Can Artificial Intelligence imagine things? Imagination is a complex process. If we stop to think about the number of elements that can make up an imaginary scenario, it is easier to begin to approach a notion of how profound this mental procedure can be.
A team of researchers from the University of Southern California, USA, presented a project that seeks to endow AI with a similar quality, in order to implement systems capable of creating new concepts based on known elements.
A new system that allows Artificial Intelligence to imagine
At first glance, the idea of training an artificial intelligence system with “human capabilities” may sound strange. However, this has a practical, interesting, and approachable purpose.

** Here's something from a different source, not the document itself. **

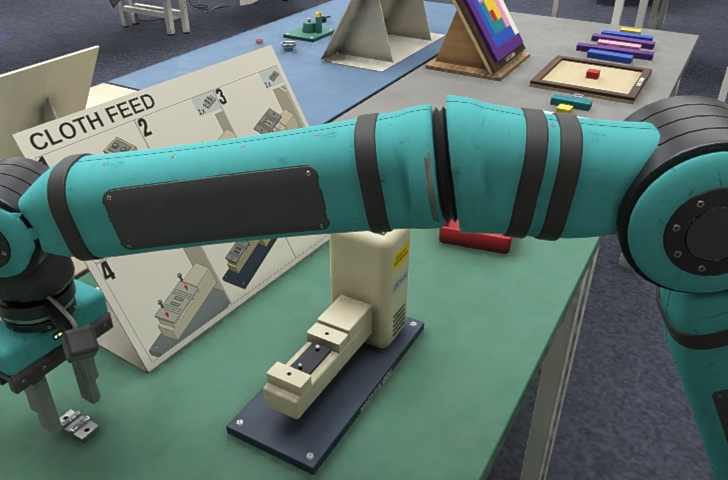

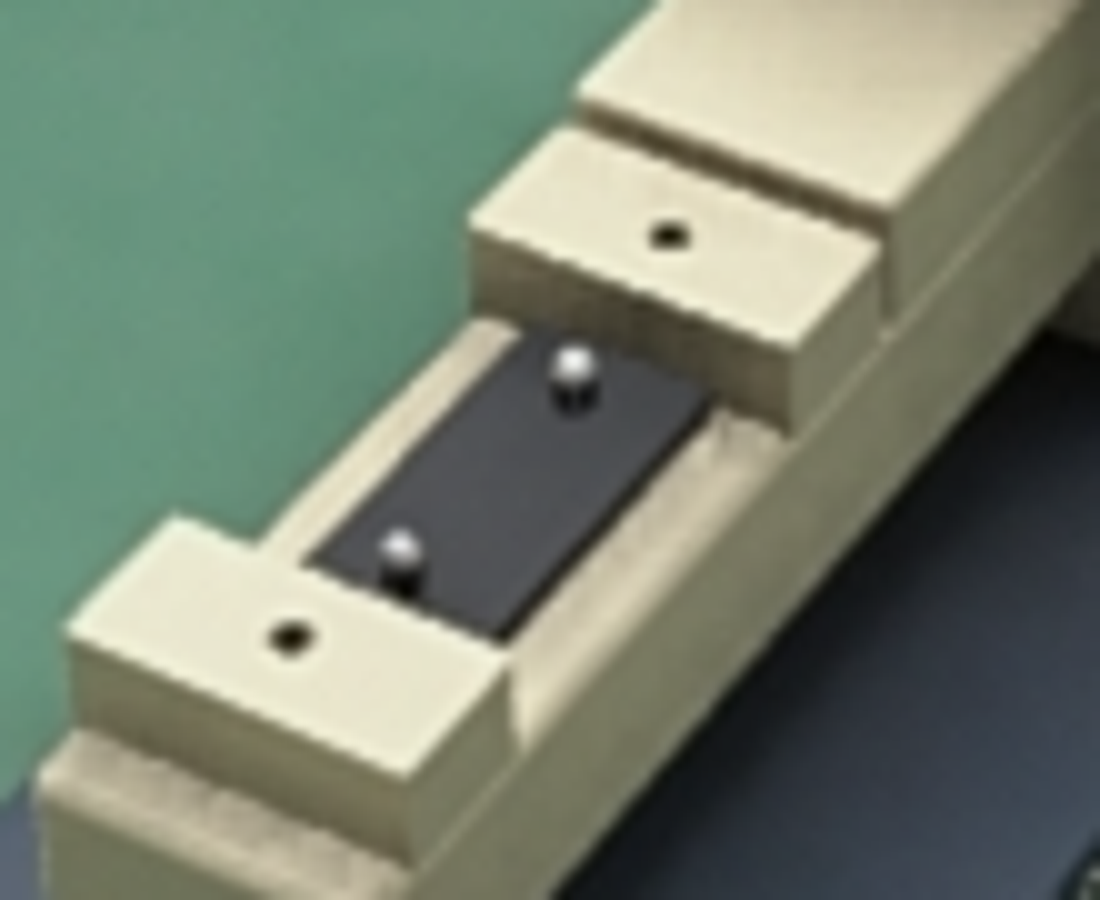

The imagination process is generally defined as a creative process in which, based on previously perceived elements, new mental images are constructed. Taking this to the AI plane, a system that masters a good number of drug formulas, for example, could decompose their components and functions, in order to start testing new recipes.
Mechanisms of this kind have been presented before, but limited in their action to a certain context, such as the example just mentioned of drugs. Unlike those, the AI developed by USC researchers can be extrapolated to different applications. This means that in different scenarios, this system should be able to define its own rules and variables, to configure as many combinations of attributes as possible.

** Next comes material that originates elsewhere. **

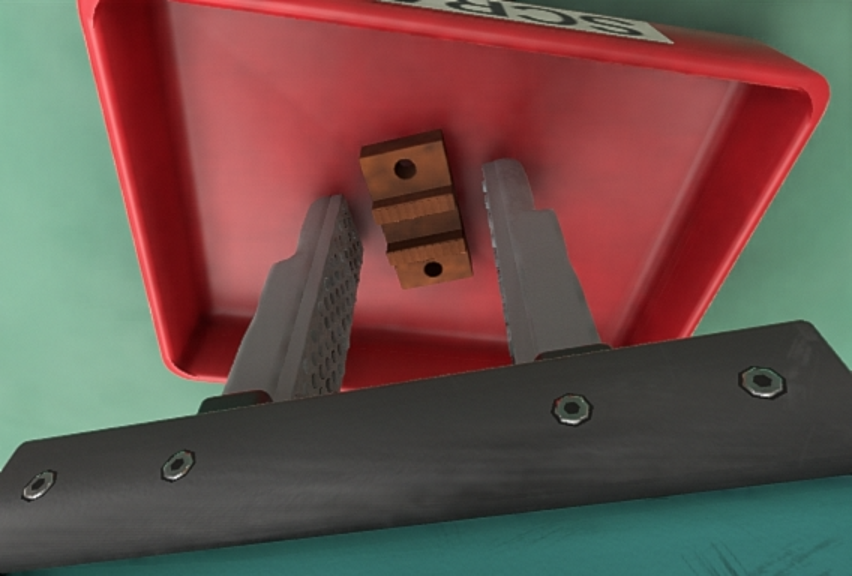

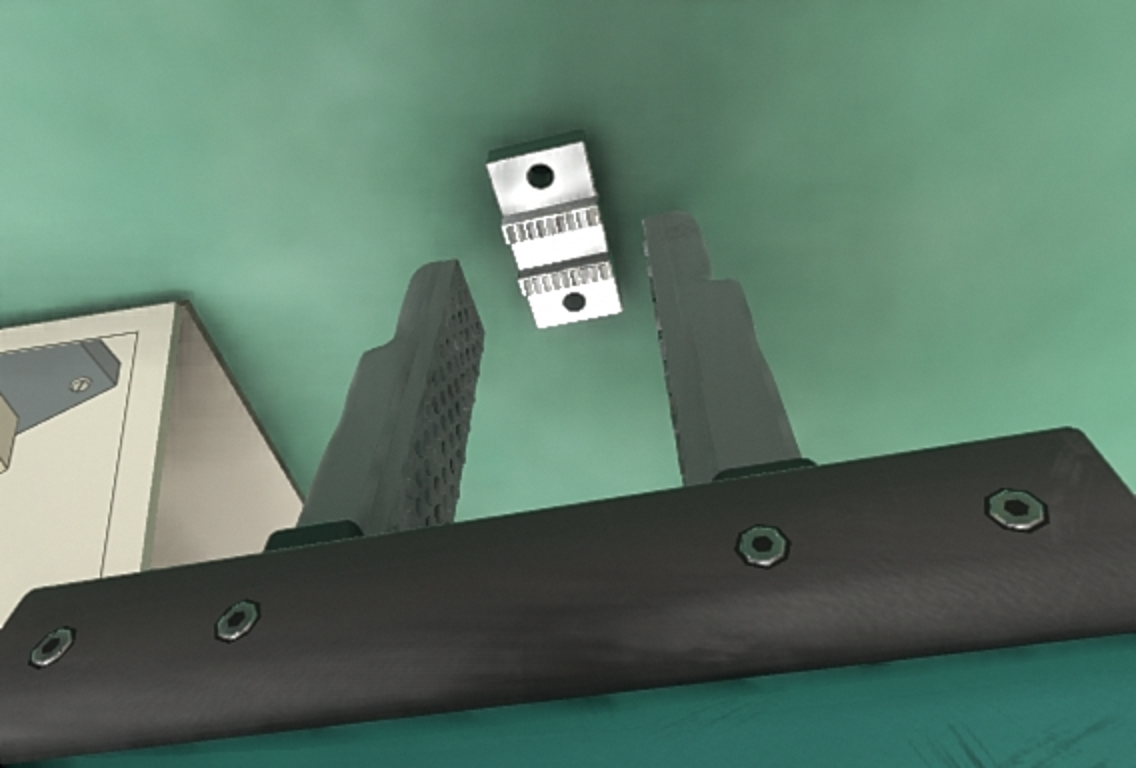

To achieve this versatility, the researchers used a mechanism similar to that used in the generation of deep fakes. Just as in the case of these tricked audiovisual pieces, an algorithm can identify a person’s face and gestures, to emulate them with a digitally replaced face; in the case of this Artificial Intelligence, the system would be able to recognize the components of each scenario analyzed.
In a conversation with his house of studies, student Yunhao Ge, part of the team behind this development, exemplified this process based on the movie Transformers. “It can take the shape of a Megatron car, the color and pose of a yellow Bumblebee car, and the background of New York’s Times Square. The result will be a colored Bumblebee Megatron Car, driving in Times Square, even if this sample was not witnessed during the training session,” he commented.
In the same instance, another member of this team, Professor Laurent Itti, commented that “deep learning has already shown unsurpassed performance and promise in many domains, but too often this has happened through superficial mimicry and without a deeper understanding of the separate attributes that make each object unique,” adding that “this new approach to disentanglement, for the first time, really unleashes a new sense of imagination in AI systems, bringing them closer to human understanding of the world.”
With systems like this, autonomous cars would be able to imagine as many scenarios as possible based on weather and environmental factors, strengthening their safety. And so, as needs compatible with what this system offers are identified, the catalog of possible applications could continue to grow.
Details of this research were made public in a paper entitled “Zero-Shot Synthesis with Group-Supervised Learning“, released at this year’s International Conference on Learning Representations.